Suivie de près par les autorités de protection de la vie privée depuis quelques années déjà, Google se fait à nouveau prendre les mains dans le sac. Mais cette fois-ci, le géant du net se justifie et rassure les utilisateurs d’Android. On vous raconte tout.

Quand votre téléphone Android stocke des données à votre insu !

Comme le journaliste Keith Smith l’a révélé, « Google a accès à des données concernant les localisations et les déplacements des utilisateurs de smartphones sous Android ».

Mais le plus impressionnant, c’est que Google parviendrait toujours à récolter ces informations même si le dispositif de géolocalisation sur le téléphone concerné est désactivé.

C’est le résultat d’un test réalisé par le site Quartz sur différents téléphones avec et sans carte SIM. Pour écarter l’hypothèse que cette collection soit l’œuvre d’une application quelconque, le site a tout simplement désinstallé toutes les applications avant de lancer son test.

Google confirme les faits…

Google de son côté a réagi après cette révélation faite par Quartz, expliquant par l’intermédiaire du site que des données étaient bel et bien collectées à l’insu de l’utilisateur, plus précisément les adresses des antennes des GSM environnantes. La firme de MountainView avoue même que cette collecte de données a été lancée depuis le mois de janvier dernier. Cela fait donc 11 mois que nos smartphones Android révèlent en douce à Google la position de chaque utilisateur.

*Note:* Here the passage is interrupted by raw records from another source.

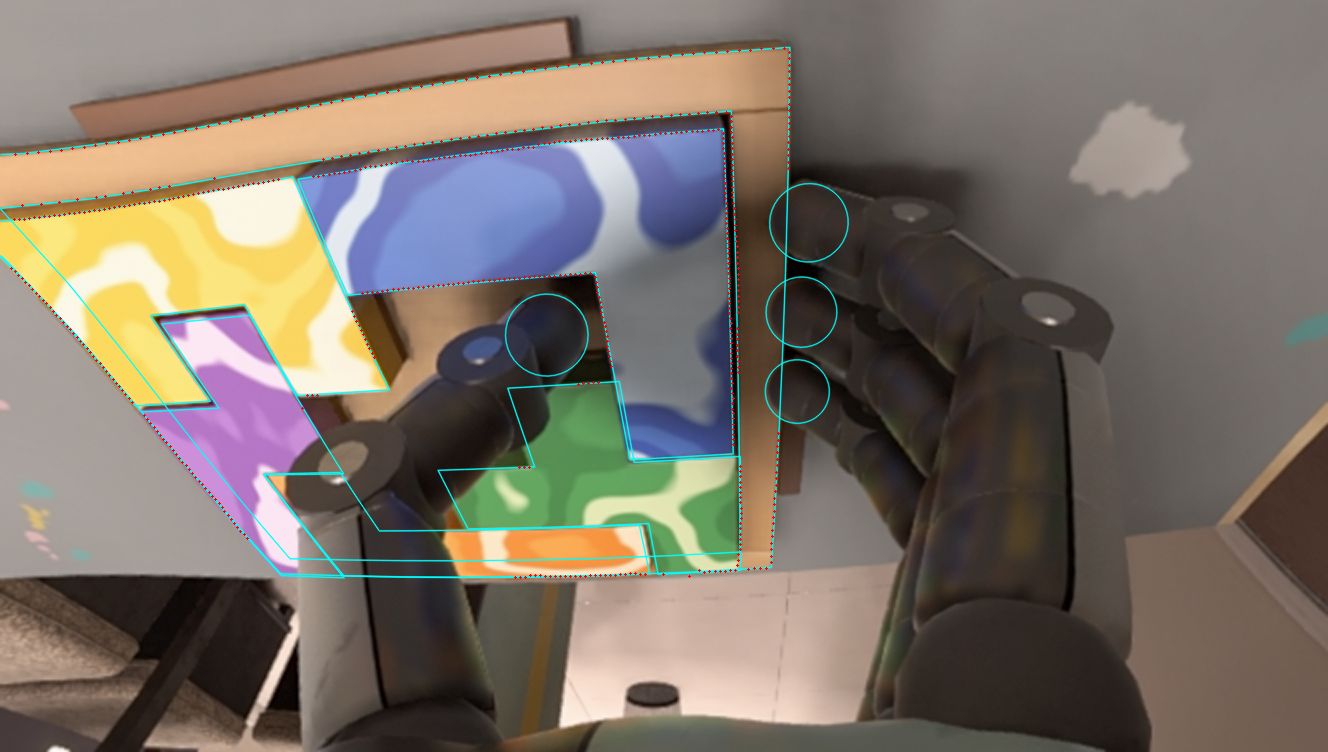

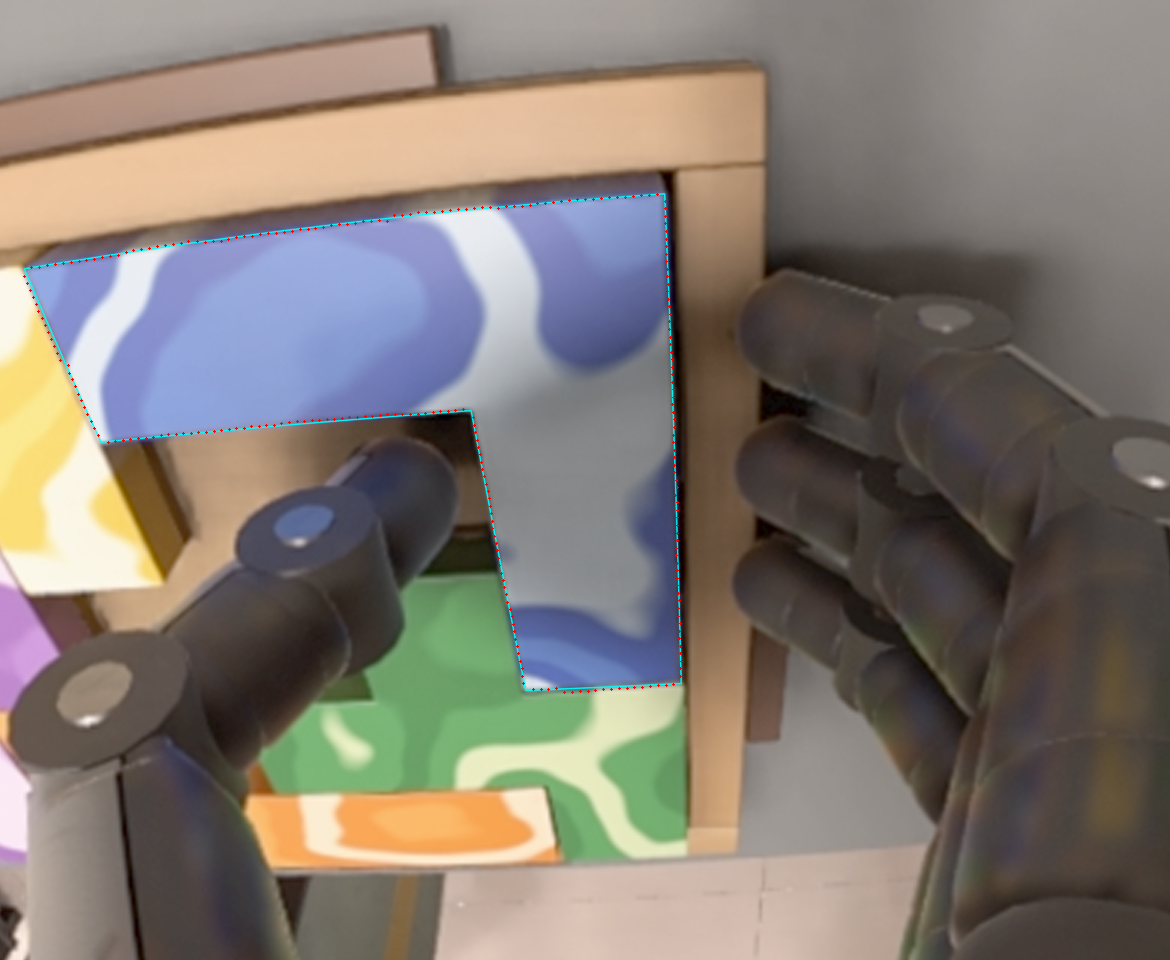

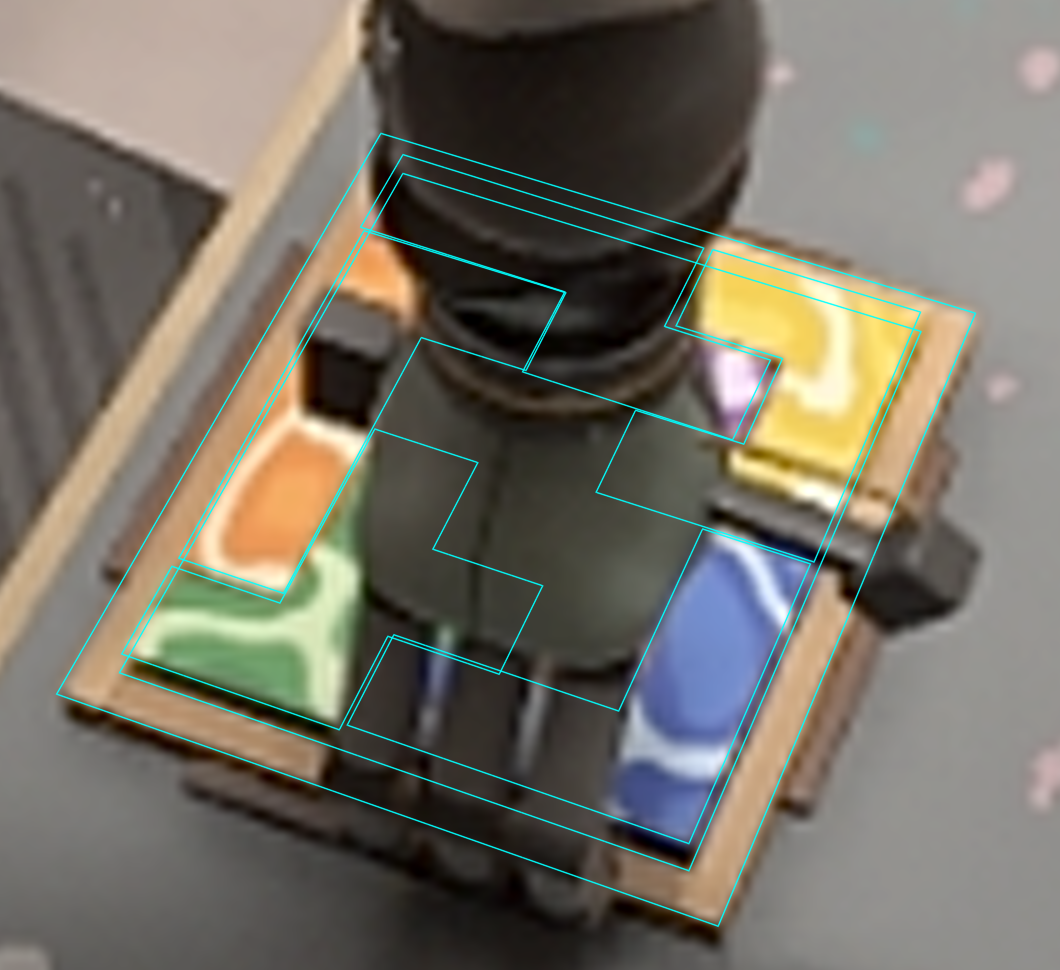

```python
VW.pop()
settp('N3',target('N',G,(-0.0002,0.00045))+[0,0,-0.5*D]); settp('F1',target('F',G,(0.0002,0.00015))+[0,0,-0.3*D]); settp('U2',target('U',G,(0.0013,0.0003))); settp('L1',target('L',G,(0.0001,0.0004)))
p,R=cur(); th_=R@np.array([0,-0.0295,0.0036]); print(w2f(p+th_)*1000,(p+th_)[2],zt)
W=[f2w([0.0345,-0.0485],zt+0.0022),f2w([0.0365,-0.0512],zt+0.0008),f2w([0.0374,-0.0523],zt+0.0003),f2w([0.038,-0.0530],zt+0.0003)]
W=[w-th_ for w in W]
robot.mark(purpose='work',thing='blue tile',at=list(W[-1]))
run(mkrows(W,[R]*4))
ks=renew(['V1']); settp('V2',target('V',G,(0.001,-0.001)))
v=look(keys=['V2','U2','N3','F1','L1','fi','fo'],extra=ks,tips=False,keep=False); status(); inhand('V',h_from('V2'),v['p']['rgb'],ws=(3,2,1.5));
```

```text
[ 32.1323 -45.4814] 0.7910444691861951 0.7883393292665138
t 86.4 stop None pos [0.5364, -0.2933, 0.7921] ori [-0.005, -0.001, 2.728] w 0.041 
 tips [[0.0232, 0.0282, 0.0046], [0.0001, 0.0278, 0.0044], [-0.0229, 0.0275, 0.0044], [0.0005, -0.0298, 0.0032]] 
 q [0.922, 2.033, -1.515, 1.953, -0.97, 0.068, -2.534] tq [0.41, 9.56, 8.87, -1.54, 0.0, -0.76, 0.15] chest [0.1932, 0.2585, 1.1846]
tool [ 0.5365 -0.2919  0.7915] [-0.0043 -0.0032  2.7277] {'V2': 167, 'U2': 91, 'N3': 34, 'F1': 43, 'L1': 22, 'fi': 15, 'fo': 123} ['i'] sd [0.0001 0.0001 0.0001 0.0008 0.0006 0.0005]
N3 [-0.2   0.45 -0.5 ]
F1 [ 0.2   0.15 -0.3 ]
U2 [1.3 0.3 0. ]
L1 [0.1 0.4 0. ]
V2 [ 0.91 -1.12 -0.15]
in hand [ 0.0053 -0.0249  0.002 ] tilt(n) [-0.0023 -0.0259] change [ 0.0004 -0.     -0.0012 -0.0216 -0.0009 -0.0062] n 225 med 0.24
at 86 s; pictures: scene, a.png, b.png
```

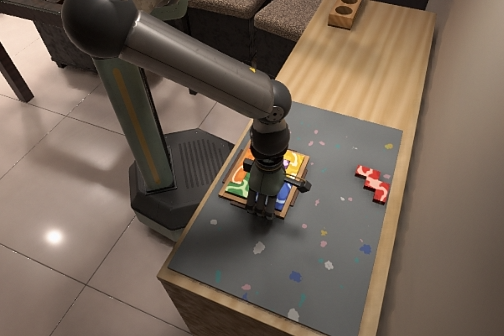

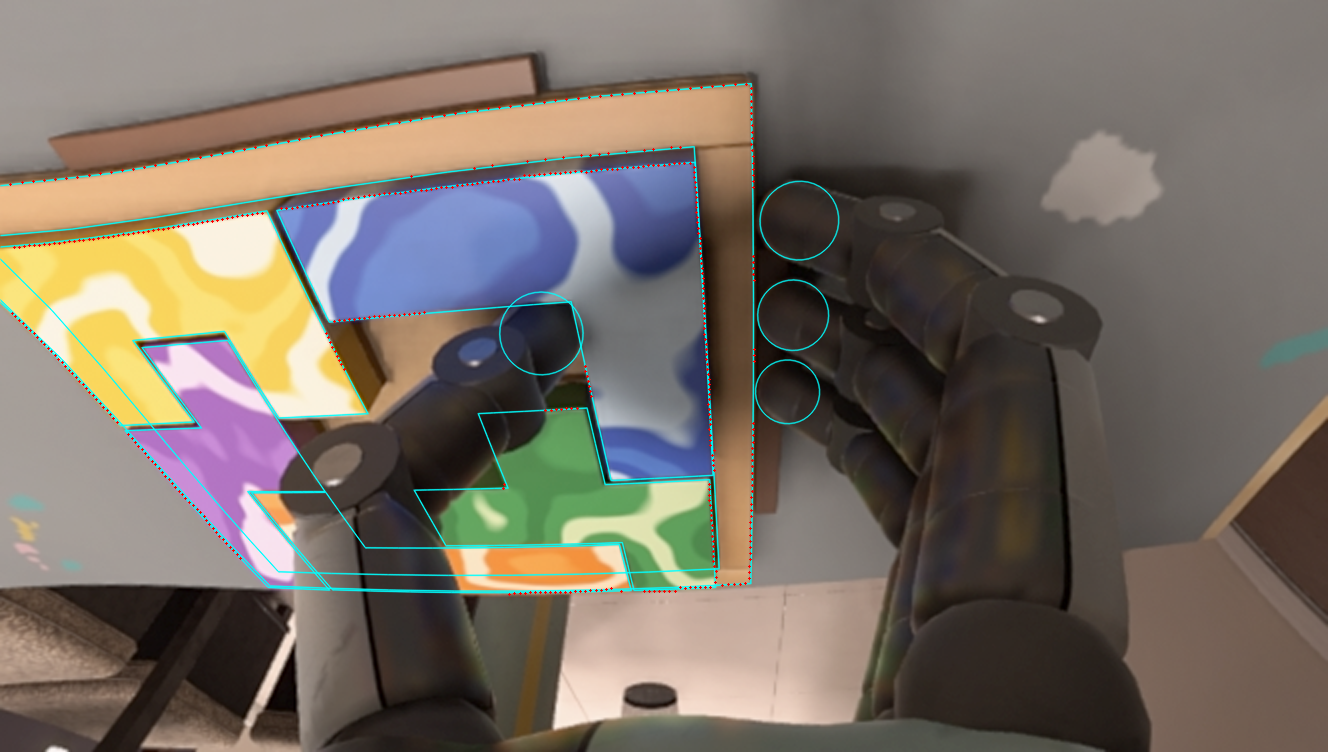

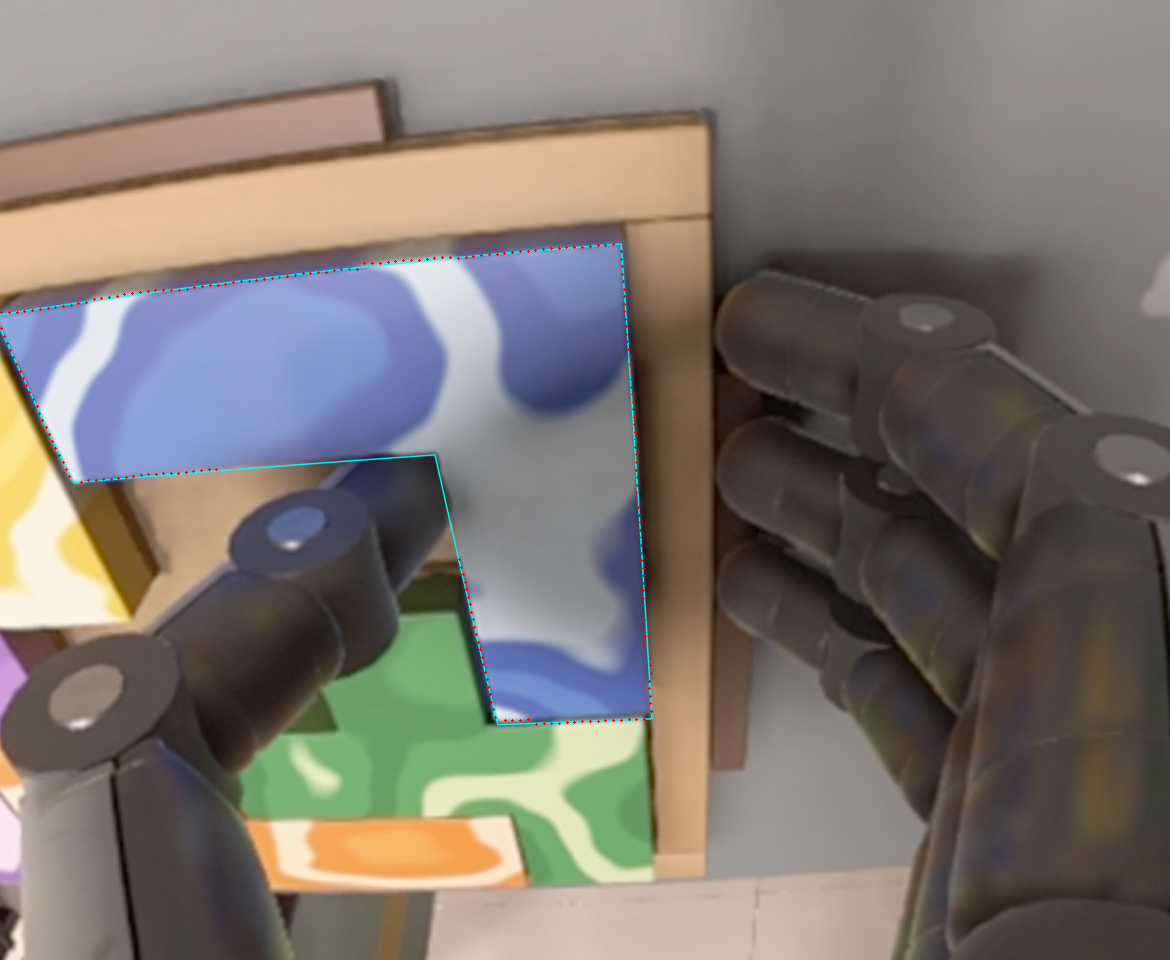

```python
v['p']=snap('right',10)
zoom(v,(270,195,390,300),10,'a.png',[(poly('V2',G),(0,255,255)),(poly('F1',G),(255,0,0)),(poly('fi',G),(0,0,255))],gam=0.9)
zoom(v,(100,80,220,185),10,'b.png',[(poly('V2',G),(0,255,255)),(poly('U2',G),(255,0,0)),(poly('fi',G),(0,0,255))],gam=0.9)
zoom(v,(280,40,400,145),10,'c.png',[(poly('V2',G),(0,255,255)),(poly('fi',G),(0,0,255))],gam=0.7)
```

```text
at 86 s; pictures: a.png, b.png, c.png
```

… Et rassure quant à ces données

Google a toutefois tenu à rassurer les utilisateurs que cette collecte « secrète » avait comme objectif au début d’« améliorer la vitesse et la performance de l’acheminement des messages». Mais le géant américain a ajouté que les informations n’ont finalement pas été exploitées et n’ont même pas été stockées. De ce fait, la collecte prendra donc fin d’ici quelques jours toujours selon les représentants de l’entreprise.

Ce n’est toutefois pas la première fois que Google collecte ainsi des données sans avertir les utilisateurs de smartphone. Et ce genre d’initiative lui a d’ailleurs déjà valu des sanctions, notamment en 2011 de la part de la CNIL puis par l’Union Européenne.